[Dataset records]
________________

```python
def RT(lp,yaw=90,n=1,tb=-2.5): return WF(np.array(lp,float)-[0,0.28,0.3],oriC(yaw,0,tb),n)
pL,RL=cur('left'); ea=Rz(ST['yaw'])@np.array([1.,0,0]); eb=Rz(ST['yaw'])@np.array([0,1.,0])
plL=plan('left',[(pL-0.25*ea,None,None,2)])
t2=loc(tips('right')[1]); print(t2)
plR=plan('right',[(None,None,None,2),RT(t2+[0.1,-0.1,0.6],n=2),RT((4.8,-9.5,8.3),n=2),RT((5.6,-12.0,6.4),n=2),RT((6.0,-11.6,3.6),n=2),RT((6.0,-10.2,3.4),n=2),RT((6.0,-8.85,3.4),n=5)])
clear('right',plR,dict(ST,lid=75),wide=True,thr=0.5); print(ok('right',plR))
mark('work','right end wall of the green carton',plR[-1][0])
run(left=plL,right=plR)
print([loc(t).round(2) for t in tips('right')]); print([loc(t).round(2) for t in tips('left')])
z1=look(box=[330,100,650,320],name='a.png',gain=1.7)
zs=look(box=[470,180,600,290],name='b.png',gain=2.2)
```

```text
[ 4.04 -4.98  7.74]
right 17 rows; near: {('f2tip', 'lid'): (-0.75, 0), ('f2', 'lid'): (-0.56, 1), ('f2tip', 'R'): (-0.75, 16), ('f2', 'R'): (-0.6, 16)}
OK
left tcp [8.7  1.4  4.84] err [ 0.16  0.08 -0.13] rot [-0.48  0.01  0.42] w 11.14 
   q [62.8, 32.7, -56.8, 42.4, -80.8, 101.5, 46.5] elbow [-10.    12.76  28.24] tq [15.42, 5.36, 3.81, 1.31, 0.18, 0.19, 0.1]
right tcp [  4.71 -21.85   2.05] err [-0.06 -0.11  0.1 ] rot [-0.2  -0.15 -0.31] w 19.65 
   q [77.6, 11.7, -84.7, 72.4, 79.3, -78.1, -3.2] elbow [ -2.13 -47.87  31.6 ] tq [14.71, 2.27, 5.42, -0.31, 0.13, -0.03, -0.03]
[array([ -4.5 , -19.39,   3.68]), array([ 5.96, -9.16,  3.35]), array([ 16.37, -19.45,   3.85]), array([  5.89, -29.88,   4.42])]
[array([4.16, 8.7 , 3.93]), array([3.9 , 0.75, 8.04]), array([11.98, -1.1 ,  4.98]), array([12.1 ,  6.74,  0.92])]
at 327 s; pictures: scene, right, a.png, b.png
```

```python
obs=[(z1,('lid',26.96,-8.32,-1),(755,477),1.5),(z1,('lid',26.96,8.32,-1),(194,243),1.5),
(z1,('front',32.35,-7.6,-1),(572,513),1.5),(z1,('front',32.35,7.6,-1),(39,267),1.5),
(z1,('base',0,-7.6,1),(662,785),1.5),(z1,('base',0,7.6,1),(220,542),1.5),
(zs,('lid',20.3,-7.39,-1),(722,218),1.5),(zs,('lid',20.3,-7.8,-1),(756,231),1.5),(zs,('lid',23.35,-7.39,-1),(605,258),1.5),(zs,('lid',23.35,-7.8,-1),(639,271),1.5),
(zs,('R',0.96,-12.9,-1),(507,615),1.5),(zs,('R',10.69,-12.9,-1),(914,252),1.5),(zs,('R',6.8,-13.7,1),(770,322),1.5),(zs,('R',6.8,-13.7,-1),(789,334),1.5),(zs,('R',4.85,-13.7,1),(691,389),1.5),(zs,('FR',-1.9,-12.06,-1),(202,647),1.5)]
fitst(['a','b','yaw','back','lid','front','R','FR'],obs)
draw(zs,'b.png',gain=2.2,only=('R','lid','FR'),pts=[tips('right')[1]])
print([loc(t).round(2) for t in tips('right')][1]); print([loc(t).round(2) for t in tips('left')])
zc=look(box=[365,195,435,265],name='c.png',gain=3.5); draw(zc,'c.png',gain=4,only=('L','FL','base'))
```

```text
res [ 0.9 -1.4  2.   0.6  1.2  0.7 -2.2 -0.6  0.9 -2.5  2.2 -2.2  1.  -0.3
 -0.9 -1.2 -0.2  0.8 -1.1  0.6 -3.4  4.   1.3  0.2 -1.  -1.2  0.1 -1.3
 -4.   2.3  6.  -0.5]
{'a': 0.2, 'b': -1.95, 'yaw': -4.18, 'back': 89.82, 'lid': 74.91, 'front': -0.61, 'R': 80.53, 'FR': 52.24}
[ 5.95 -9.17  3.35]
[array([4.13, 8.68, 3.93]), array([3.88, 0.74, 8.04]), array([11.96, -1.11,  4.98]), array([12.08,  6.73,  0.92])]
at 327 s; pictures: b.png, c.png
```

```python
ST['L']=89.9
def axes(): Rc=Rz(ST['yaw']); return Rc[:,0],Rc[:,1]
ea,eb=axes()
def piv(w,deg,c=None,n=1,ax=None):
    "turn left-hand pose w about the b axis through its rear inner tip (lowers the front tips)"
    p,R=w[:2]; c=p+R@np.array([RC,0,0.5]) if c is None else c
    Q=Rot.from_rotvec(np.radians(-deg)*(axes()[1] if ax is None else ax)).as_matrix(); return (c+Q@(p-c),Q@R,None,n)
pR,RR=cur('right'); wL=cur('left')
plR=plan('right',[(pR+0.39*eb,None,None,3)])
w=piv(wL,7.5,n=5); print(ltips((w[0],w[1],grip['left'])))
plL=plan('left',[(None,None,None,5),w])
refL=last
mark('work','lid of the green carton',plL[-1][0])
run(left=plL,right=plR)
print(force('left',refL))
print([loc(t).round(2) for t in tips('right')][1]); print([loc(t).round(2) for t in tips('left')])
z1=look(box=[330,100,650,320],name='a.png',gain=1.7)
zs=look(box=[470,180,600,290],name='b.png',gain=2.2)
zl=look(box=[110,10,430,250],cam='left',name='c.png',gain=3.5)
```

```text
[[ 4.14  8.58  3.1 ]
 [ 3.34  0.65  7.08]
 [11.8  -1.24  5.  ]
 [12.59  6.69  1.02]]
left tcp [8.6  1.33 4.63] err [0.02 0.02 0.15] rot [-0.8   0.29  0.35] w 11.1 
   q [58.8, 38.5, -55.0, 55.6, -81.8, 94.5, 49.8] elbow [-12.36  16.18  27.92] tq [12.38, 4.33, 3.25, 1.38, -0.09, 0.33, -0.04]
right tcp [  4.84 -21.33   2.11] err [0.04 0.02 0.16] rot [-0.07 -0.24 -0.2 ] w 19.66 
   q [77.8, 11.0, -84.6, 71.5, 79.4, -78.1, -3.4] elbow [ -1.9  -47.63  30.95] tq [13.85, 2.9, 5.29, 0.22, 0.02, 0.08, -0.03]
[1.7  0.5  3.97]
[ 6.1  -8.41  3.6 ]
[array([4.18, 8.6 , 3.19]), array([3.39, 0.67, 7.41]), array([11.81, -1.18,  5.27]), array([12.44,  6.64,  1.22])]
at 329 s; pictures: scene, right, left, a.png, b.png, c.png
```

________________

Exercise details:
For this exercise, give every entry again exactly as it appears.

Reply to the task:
```python
def RT(lp,yaw=90,n=1,tb=-2.5): return WF(np.array(lp,float)-[0,0.28,0.3],oriC(yaw,0,tb),n)
pL,RL=cur('left'); ea=Rz(ST['yaw'])@np.array([1.,0,0]); eb=Rz(ST['yaw'])@np.array([0,1.,0])
plL=plan('left',[(pL-0.25*ea,None,None,2)])
t2=loc(tips('right')[1]); print(t2)
plR=plan('right',[(None,None,None,2),RT(t2+[0.1,-0.1,0.6],n=2),RT((4.8,-9.5,8.3),n=2),RT((5.6,-12.0,6.4),n=2),RT((6.0,-11.6,3.6),n=2),RT((6.0,-10.2,3.4),n=2),RT((6.0,-8.85,3.4),n=5)])
clear('right',plR,dict(ST,lid=75),wide=True,thr=0.5); print(ok('right',plR))
mark('work','right end wall of the green carton',plR[-1][0])
run(left=plL,right=plR)
print([loc(t).round(2) for t in tips('right')]); print([loc(t).round(2) for t in tips('left')])
z1=look(box=[330,100,650,320],name='a.png',gain=1.7)
zs=look(box=[470,180,600,290],name='b.png',gain=2.2)
```

```text
[ 4.04 -4.98  7.74]
right 17 rows; near: {('f2tip', 'lid'): (-0.75, 0), ('f2', 'lid'): (-0.56, 1), ('f2tip', 'R'): (-0.75, 16), ('f2', 'R'): (-0.6, 16)}
OK
left tcp [8.7  1.4  4.84] err [ 0.16  0.08 -0.13] rot [-0.48  0.01  0.42] w 11.14 
   q [62.8, 32.7, -56.8, 42.4, -80.8, 101.5, 46.5] elbow [-10.    12.76  28.24] tq [15.42, 5.36, 3.81, 1.31, 0.18, 0.19, 0.1]
right tcp [  4.71 -21.85   2.05] err [-0.06 -0.11  0.1 ] rot [-0.2  -0.15 -0.31] w 19.65 
   q [77.6, 11.7, -84.7, 72.4, 79.3, -78.1, -3.2] elbow [ -2.13 -47.87  31.6 ] tq [14.71, 2.27, 5.42, -0.31, 0.13, -0.03, -0.03]
[array([ -4.5 , -19.39,   3.68]), array([ 5.96, -9.16,  3.35]), array([ 16.37, -19.45,   3.85]), array([  5.89, -29.88,   4.42])]
[array([4.16, 8.7 , 3.93]), array([3.9 , 0.75, 8.04]), array([11.98, -1.1 ,  4.98]), array([12.1 ,  6.74,  0.92])]
at 327 s; pictures: scene, right, a.png, b.png
```

```python
obs=[(z1,('lid',26.96,-8.32,-1),(755,477),1.5),(z1,('lid',26.96,8.32,-1),(194,243),1.5),
(z1,('front',32.35,-7.6,-1),(572,513),1.5),(z1,('front',32.35,7.6,-1),(39,267),1.5),
(z1,('base',0,-7.6,1),(662,785),1.5),(z1,('base',0,7.6,1),(220,542),1.5),
(zs,('lid',20.3,-7.39,-1),(722,218),1.5),(zs,('lid',20.3,-7.8,-1),(756,231),1.5),(zs,('lid',23.35,-7.39,-1),(605,258),1.5),(zs,('lid',23.35,-7.8,-1),(639,271),1.5),
(zs,('R',0.96,-12.9,-1),(507,615),1.5),(zs,('R',10.69,-12.9,-1),(914,252),1.5),(zs,('R',6.8,-13.7,1),(770,322),1.5),(zs,('R',6.8,-13.7,-1),(789,334),1.5),(zs,('R',4.85,-13.7,1),(691,389),1.5),(zs,('FR',-1.9,-12.06,-1),(202,647),1.5)]
fitst(['a','b','yaw','back','lid','front','R','FR'],obs)
draw(zs,'b.png',gain=2.2,only=('R','lid','FR'),pts=[tips('right')[1]])
print([loc(t).round(2) for t in tips('right')][1]); print([loc(t).round(2) for t in tips('left')])
zc=look(box=[365,195,435,265],name='c.png',gain=3.5); draw(zc,'c.png',gain=4,only=('L','FL','base'))
```

```text
res [ 0.9 -1.4  2.   0.6  1.2  0.7 -2.2 -0.6  0.9 -2.5  2.2 -2.2  1.  -0.3
 -0.9 -1.2 -0.2  0.8 -1.1  0.6 -3.4  4.   1.3  0.2 -1.  -1.2  0.1 -1.3
 -4.   2.3  6.  -0.5]
{'a': 0.2, 'b': -1.95, 'yaw': -4.18, 'back': 89.82, 'lid': 74.91, 'front': -0.61, 'R': 80.53, 'FR': 52.24}
[ 5.95 -9.17  3.35]
[array([4.13, 8.68, 3.93]), array([3.88, 0.74, 8.04]), array([11.96, -1.11,  4.98]), array([12.08,  6.73,  0.92])]
at 327 s; pictures: b.png, c.png
```

```python
ST['L']=89.9
def axes(): Rc=Rz(ST['yaw']); return Rc[:,0],Rc[:,1]
ea,eb=axes()
def piv(w,deg,c=None,n=1,ax=None):
    "turn left-hand pose w about the b axis through its rear inner tip (lowers the front tips)"
    p,R=w[:2]; c=p+R@np.array([RC,0,0.5]) if c is None else c
    Q=Rot.from_rotvec(np.radians(-deg)*(axes()[1] if ax is None else ax)).as_matrix(); return (c+Q@(p-c),Q@R,None,n)
pR,RR=cur('right'); wL=cur('left')
plR=plan('right',[(pR+0.39*eb,None,None,3)])
w=piv(wL,7.5,n=5); print(ltips((w[0],w[1],grip['left'])))
plL=plan('left',[(None,None,None,5),w])
refL=last
mark('work','lid of the green carton',plL[-1][0])
run(left=plL,right=plR)
print(force('left',refL))
print([loc(t).round(2) for t in tips('right')][1]); print([loc(t).round(2) for t in tips('left')])
z1=look(box=[330,100,650,320],name='a.png',gain=1.7)
zs=look(box=[470,180,600,290],name='b.png',gain=2.2)
zl=look(box=[110,10,430,250],cam='left',name='c.png',gain=3.5)
```

```text
[[ 4.14  8.58  3.1 ]
 [ 3.34  0.65  7.08]
 [11.8  -1.24  5.  ]
 [12.59  6.69  1.02]]
left tcp [8.6  1.33 4.63] err [0.02 0.02 0.15] rot [-0.8   0.29  0.35] w 11.1 
   q [58.8, 38.5, -55.0, 55.6, -81.8, 94.5, 49.8] elbow [-12.36  16.18  27.92] tq [12.38, 4.33, 3.25, 1.38, -0.09, 0.33, -0.04]
right tcp [  4.84 -21.33   2.11] err [0.04 0.02 0.16] rot [-0.07 -0.24 -0.2 ] w 19.66 
   q [77.8, 11.0, -84.6, 71.5, 79.4, -78.1, -3.4] elbow [ -1.9  -47.63  30.95] tq [13.85, 2.9, 5.29, 0.22, 0.02, 0.08, -0.03]
[1.7  0.5  3.97]
[ 6.1  -8.41  3.6 ]
[array([4.18, 8.6 , 3.19]), array([3.39, 0.67, 7.41]), array([11.81, -1.18,  5.27]), array([12.44,  6.64,  1.22])]
at 329 s; pictures: scene, right, left, a.png, b.png, c.png
```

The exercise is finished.